Letter published in the Times Argus on October 9, 2009

I want to thank Louis Porter of the Vermont Press Bureau for his story "Slow Pace of health care reform sparks ire" about the health care as a human right forum held on Sept. 22 at the Montpelier High School. The article speaks for itself, about how Liz Zundel and I testified on our experiences within the current system to an audience of between 80 and a 100 people and a panel of legislators from around Washington County.

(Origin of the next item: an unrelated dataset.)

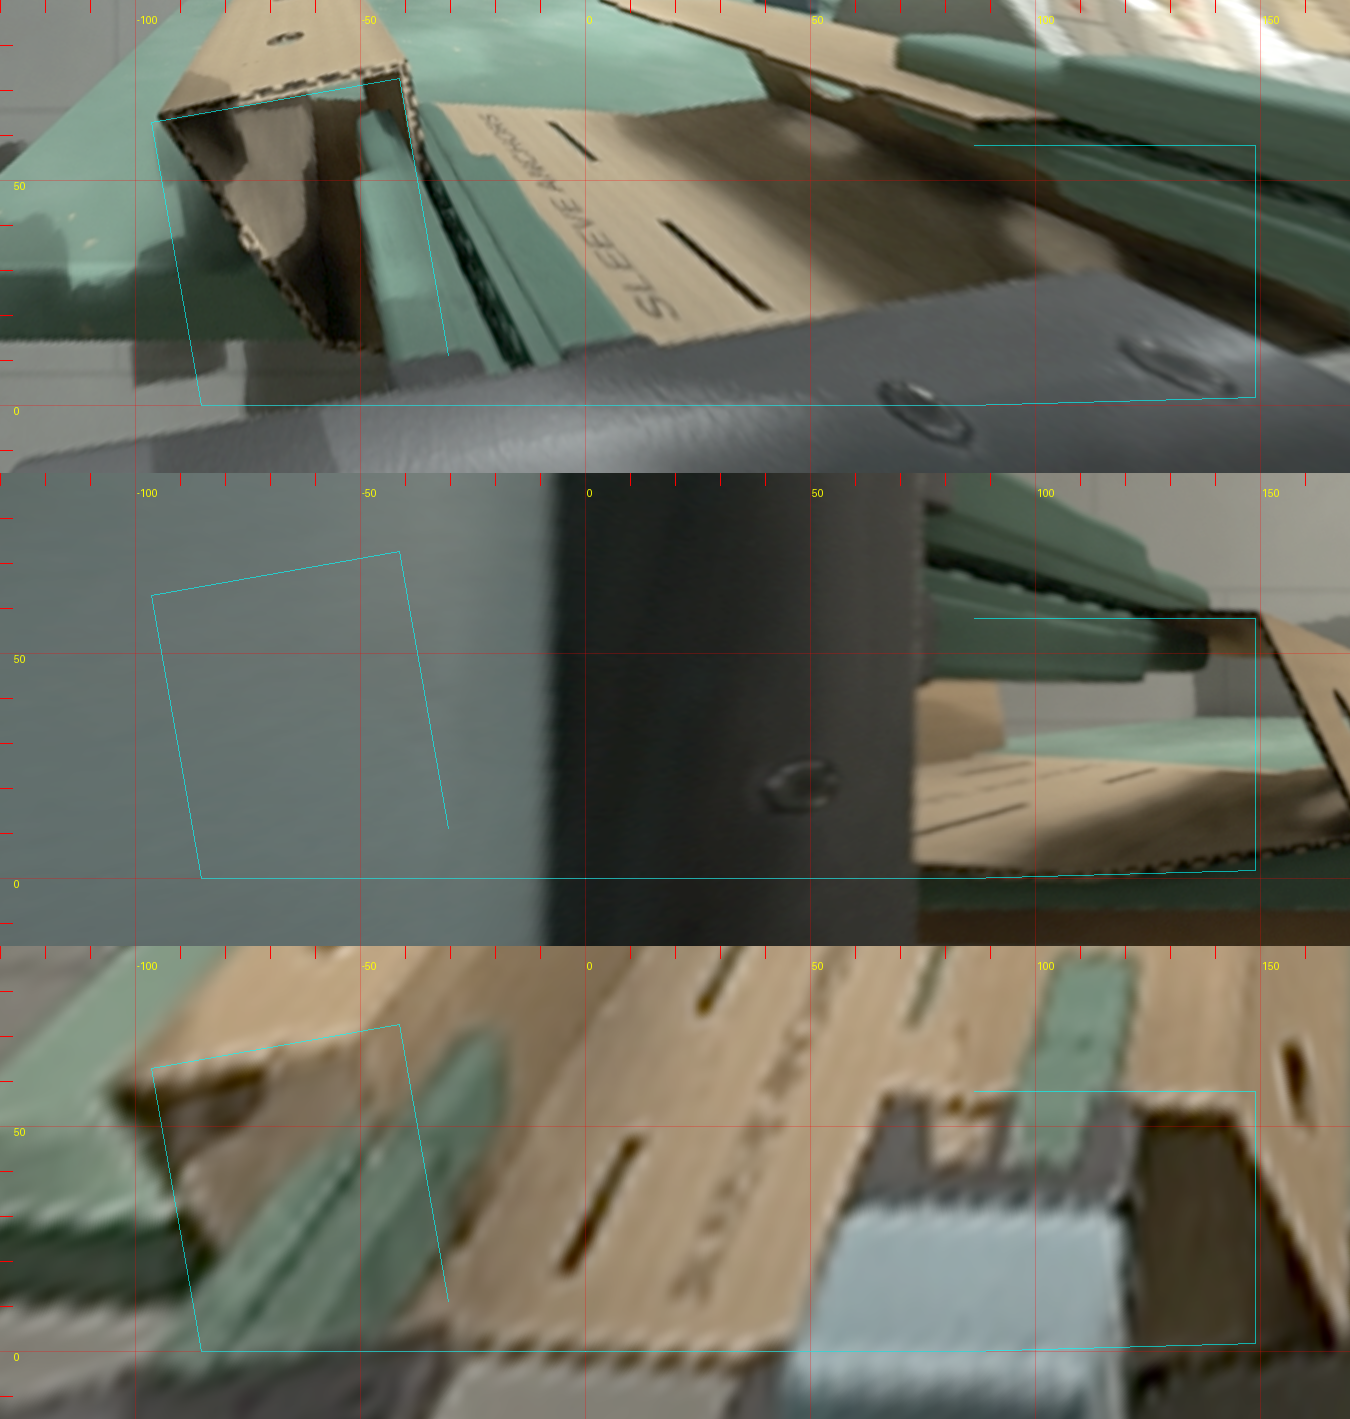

It also described how these forums are being held around the state, that this is a statewide campaign organized by the Vermont Worker’s Center Health Care as a Human Right Campaign to bring about a single-payer (publicly financed) health care system to include all citizens, from the governor to the dishwasher. Everyone agreed that with the glacial pace of the much-needed reform that there should, as representative Tony Klein, D-East Montpelier said "simply be a revolution."

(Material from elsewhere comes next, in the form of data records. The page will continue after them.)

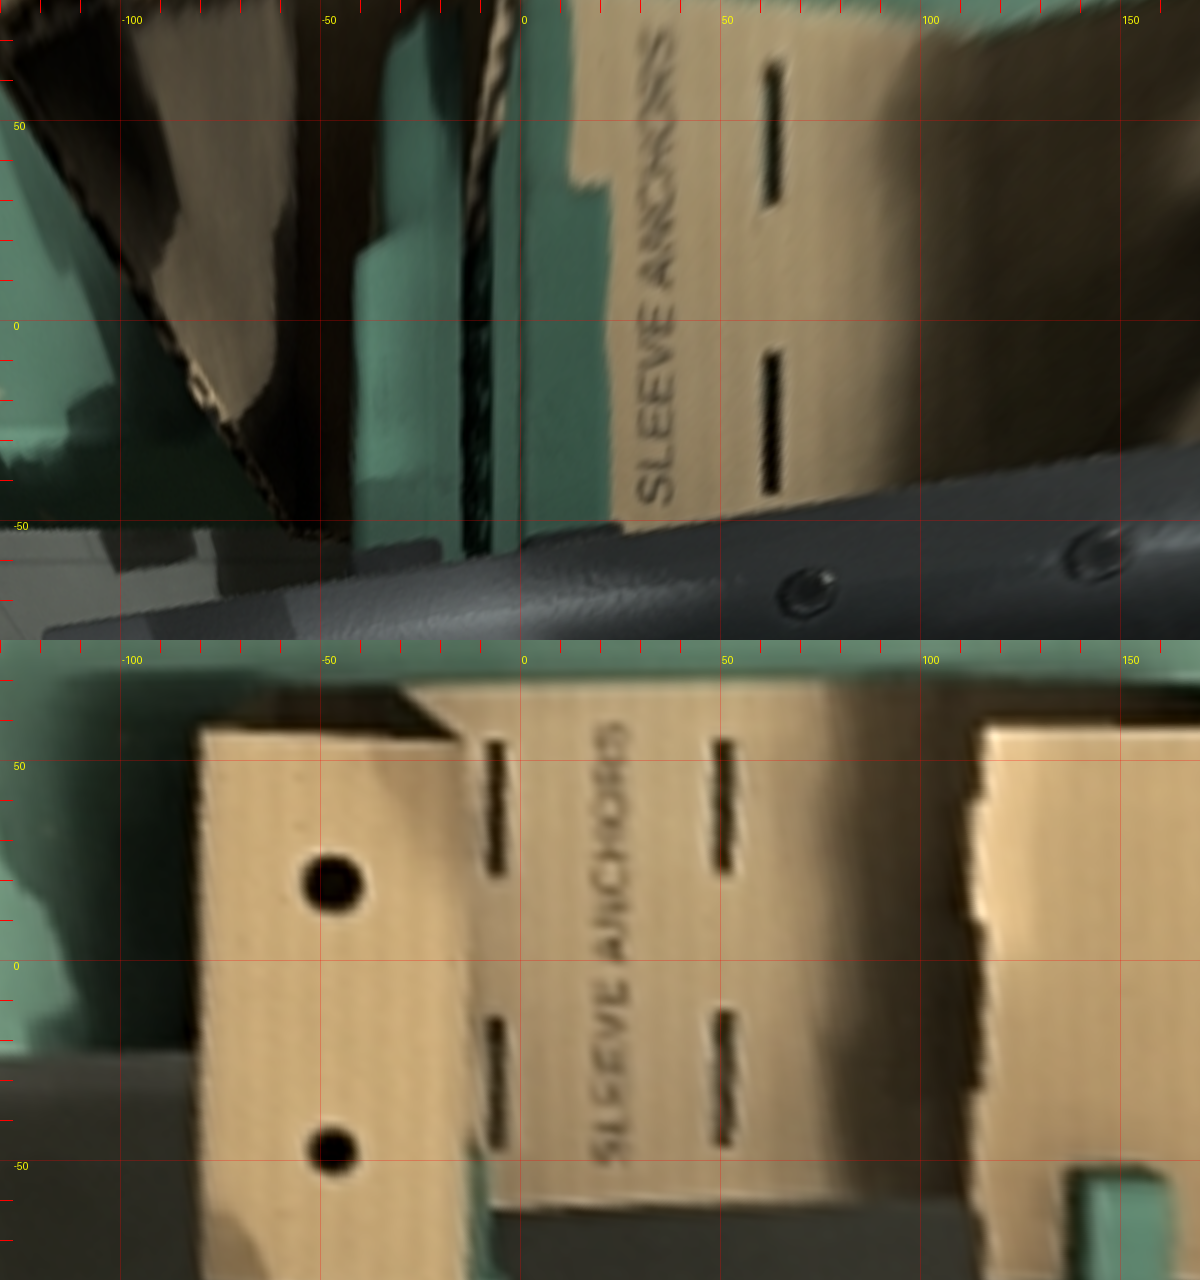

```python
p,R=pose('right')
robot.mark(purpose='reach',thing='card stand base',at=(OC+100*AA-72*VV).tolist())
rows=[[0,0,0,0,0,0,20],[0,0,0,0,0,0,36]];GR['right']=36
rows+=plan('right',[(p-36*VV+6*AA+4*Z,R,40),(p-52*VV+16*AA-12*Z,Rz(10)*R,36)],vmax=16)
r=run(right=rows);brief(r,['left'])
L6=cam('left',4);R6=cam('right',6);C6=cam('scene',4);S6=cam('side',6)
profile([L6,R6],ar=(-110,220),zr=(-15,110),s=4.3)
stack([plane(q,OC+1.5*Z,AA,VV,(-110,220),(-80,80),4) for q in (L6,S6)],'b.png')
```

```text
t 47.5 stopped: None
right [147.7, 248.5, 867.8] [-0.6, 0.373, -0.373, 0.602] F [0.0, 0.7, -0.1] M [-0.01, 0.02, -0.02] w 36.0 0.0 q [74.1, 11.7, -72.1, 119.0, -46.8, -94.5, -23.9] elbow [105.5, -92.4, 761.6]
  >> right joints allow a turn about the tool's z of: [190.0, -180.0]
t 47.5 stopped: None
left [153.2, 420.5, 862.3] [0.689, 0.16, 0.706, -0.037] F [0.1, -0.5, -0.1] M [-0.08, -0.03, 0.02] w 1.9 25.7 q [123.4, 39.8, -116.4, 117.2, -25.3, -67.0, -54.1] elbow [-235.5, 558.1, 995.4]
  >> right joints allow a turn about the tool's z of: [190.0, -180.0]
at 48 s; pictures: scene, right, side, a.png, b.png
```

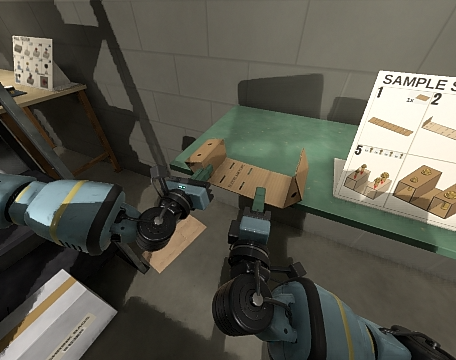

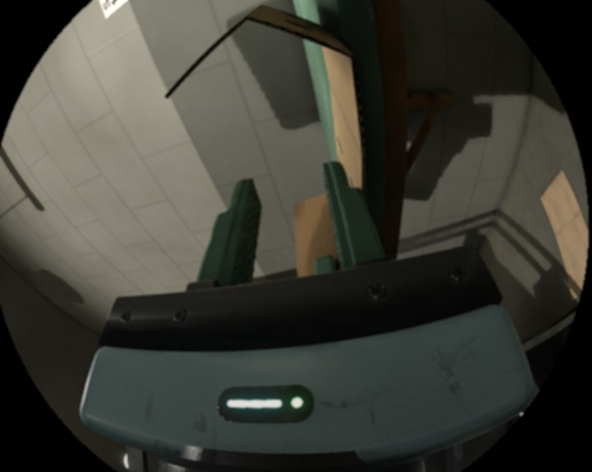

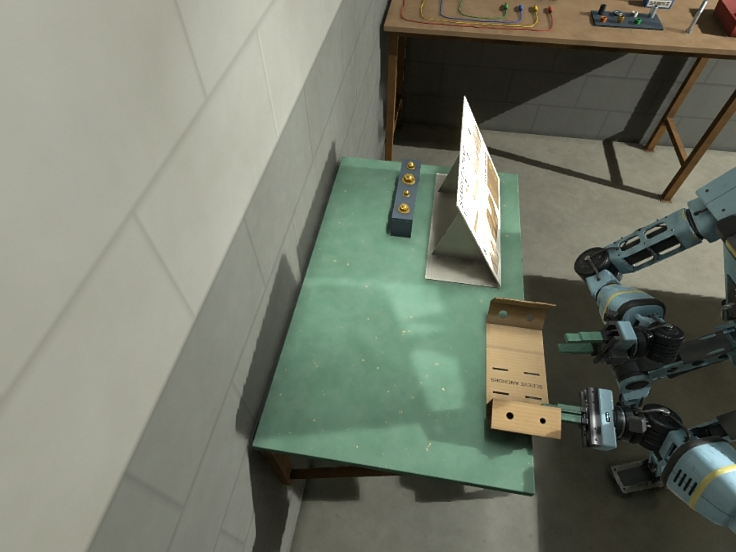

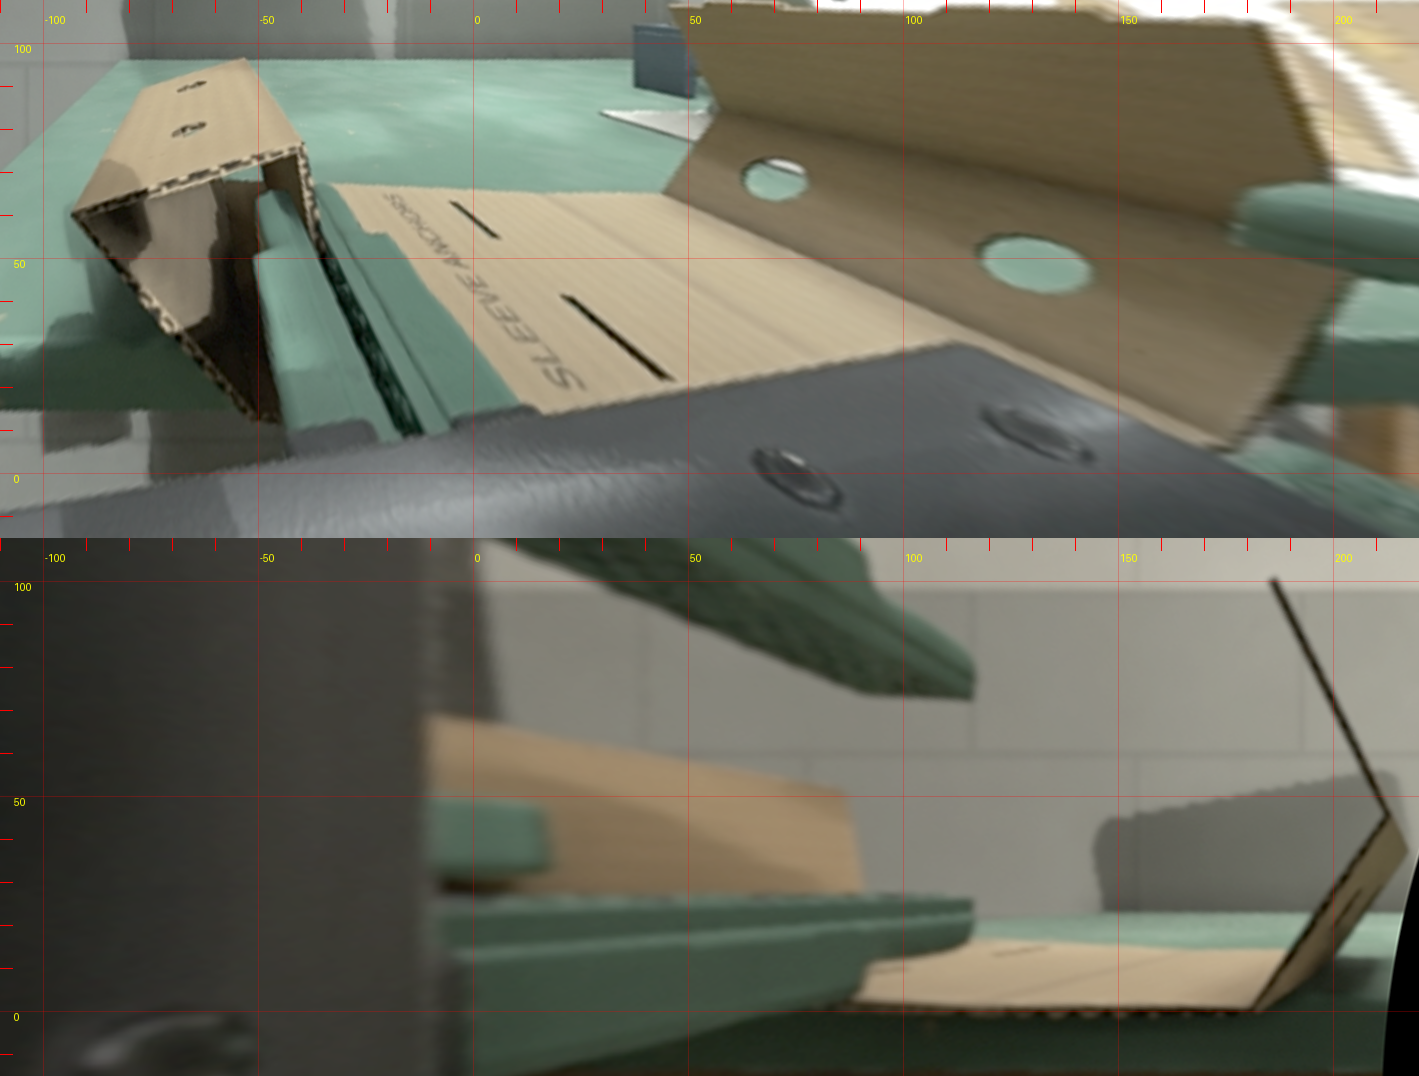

Thankfully, this forum saw none of the explosives that characterized other meetings about health care reform here and around the country. Instead, there was honesty, openness, respect. I really appreciated this, especially the legislators’ candor with themselves, us speakers, and the people in the audience.

"We are the problem," Rep. Paul Poirier, D-Barre City, said. "We tell you we are going to do something and we do not deliver."

Poirier is also one of the sponsors of H100, the single-payer bill that the health care is a human right campaign is pushing for.

"But I can tell you it is never going to go anywhere, it’s a political reality," Poirier said.

Liz and I disagree with this statement. With the same sincerity that all of us that night, citizen and citizen-legislator alike, exhibited with each other we can succeed in making health care as a human right for all where no one in the future must confront the awful decisions that Liz and I had to make when they need medical care.